Showing America Why the Trans-Pacific Partnership Trade Deal Matters

America is turning anti-trade, fed up with economic dislocation and the movement of manufacturing offshore.

Financial Review
FILE - In this Oct. 8, 2013, file photo, U.S. Secretary of State John Kerry, front right, and New Zealand Prime Minister John Key, front second left, arrive for the Trans-Pacific Partnership meet in Bali, Indonesia.
FILE - In this Oct. 8, 2013, file photo, U.S. Secretary of State John Kerry, front right, and New Zealand Prime Minister John Key, front second left, arrive for the Trans-Pacific Partnership meet in Bali, Indonesia.

Greetings from Birmingham, Alabama, where few residents have heard of the Trans-Pacific Partnership and even fewer would consider it beneficial to their livelihoods. Yet their congressional representatives will be asked to pass a bill to bring it into law. Herein lies the problem for the agreement's architects and advocates.

The World Bank estimates that, by 2030, the total effect of the Trans-Pacific Partnership on U.S. gross domestic product will be just 0.4 percent. Not 0.4 percent per annum but a total of 0.4 percent after 15 years. It's a rounding error and the American people instinctively know it. The estimated benefit for Australia is a tiny 0.7 percent of gross domestic product.

Developing countries like Vietnam and Malaysia would benefit most, with estimated increases in gross domestic product of more than 8 per cent.
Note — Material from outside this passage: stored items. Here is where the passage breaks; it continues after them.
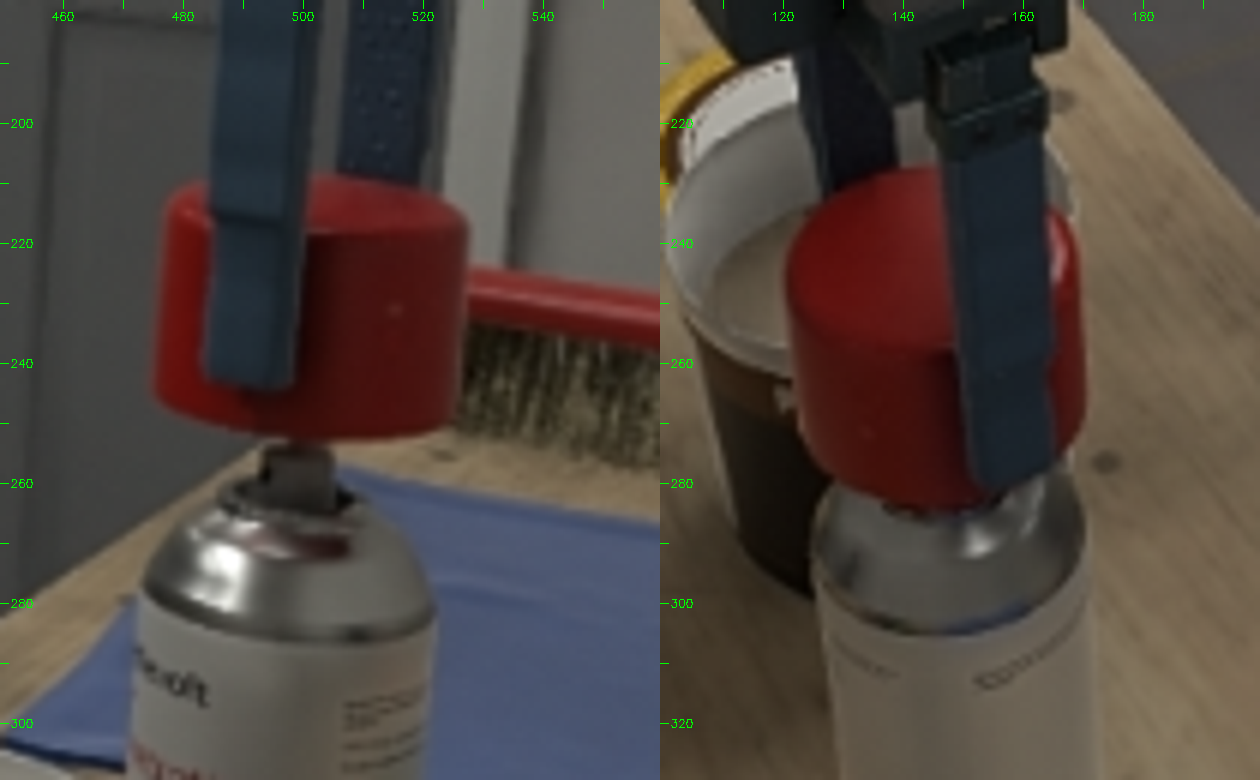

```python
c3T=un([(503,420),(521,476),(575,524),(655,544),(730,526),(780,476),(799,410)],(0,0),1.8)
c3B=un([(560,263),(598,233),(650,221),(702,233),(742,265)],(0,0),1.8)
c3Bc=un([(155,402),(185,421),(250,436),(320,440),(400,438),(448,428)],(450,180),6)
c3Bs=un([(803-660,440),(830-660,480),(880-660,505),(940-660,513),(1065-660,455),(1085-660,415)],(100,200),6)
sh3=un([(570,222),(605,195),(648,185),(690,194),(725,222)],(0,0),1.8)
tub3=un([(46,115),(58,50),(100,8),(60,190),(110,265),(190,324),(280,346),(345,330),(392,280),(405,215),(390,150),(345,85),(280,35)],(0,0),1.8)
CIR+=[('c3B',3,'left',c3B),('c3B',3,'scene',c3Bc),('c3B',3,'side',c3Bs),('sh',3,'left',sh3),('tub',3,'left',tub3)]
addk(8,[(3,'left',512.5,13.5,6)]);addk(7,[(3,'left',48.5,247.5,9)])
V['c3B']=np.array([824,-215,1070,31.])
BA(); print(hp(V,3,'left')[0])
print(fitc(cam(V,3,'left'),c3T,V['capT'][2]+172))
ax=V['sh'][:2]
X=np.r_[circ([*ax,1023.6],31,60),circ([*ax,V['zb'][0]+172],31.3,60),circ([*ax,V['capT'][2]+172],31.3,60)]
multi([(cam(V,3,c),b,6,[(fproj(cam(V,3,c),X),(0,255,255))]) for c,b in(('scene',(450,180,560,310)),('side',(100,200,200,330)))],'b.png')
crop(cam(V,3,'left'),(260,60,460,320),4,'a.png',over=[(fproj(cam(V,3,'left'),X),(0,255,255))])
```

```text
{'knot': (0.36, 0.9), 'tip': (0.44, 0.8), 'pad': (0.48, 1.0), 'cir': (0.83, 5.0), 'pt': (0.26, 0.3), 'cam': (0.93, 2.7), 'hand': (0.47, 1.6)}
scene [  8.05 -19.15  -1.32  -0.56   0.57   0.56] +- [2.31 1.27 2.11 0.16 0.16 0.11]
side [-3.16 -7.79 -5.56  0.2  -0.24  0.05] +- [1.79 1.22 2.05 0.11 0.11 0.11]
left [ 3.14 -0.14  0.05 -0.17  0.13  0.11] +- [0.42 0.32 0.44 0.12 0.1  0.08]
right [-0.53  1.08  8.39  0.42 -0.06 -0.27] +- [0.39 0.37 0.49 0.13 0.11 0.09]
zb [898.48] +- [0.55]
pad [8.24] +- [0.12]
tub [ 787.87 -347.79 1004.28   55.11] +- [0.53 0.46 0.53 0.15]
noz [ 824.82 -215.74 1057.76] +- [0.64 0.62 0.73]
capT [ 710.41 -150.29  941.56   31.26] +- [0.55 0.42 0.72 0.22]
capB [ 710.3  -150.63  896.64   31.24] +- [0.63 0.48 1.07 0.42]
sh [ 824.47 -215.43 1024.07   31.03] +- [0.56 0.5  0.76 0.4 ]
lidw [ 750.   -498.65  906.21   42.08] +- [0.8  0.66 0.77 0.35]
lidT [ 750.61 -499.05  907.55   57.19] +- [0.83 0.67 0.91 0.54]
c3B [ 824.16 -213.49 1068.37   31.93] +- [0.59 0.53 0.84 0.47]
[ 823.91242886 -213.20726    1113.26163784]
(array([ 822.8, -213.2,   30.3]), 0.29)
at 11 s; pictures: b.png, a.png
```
Among U.S. presidential aspirants, the Trans-Pacific Partnership is virtually friendless. Donald Trump and his angry white Trumpeteers despise it. Hillary Clinton, who as secretary of state supported it, has since distanced herself from the deal, pledging to renegotiate it. America is turning inwards. Both its left and much of its right are anti-trade, fed up with economic dislocation and the movement of manufacturing offshore. For a time, cheaper domestic energy attracted many manufacturing operations back onshore, but the pace of offshoring is now fast outstripping that of onshoring.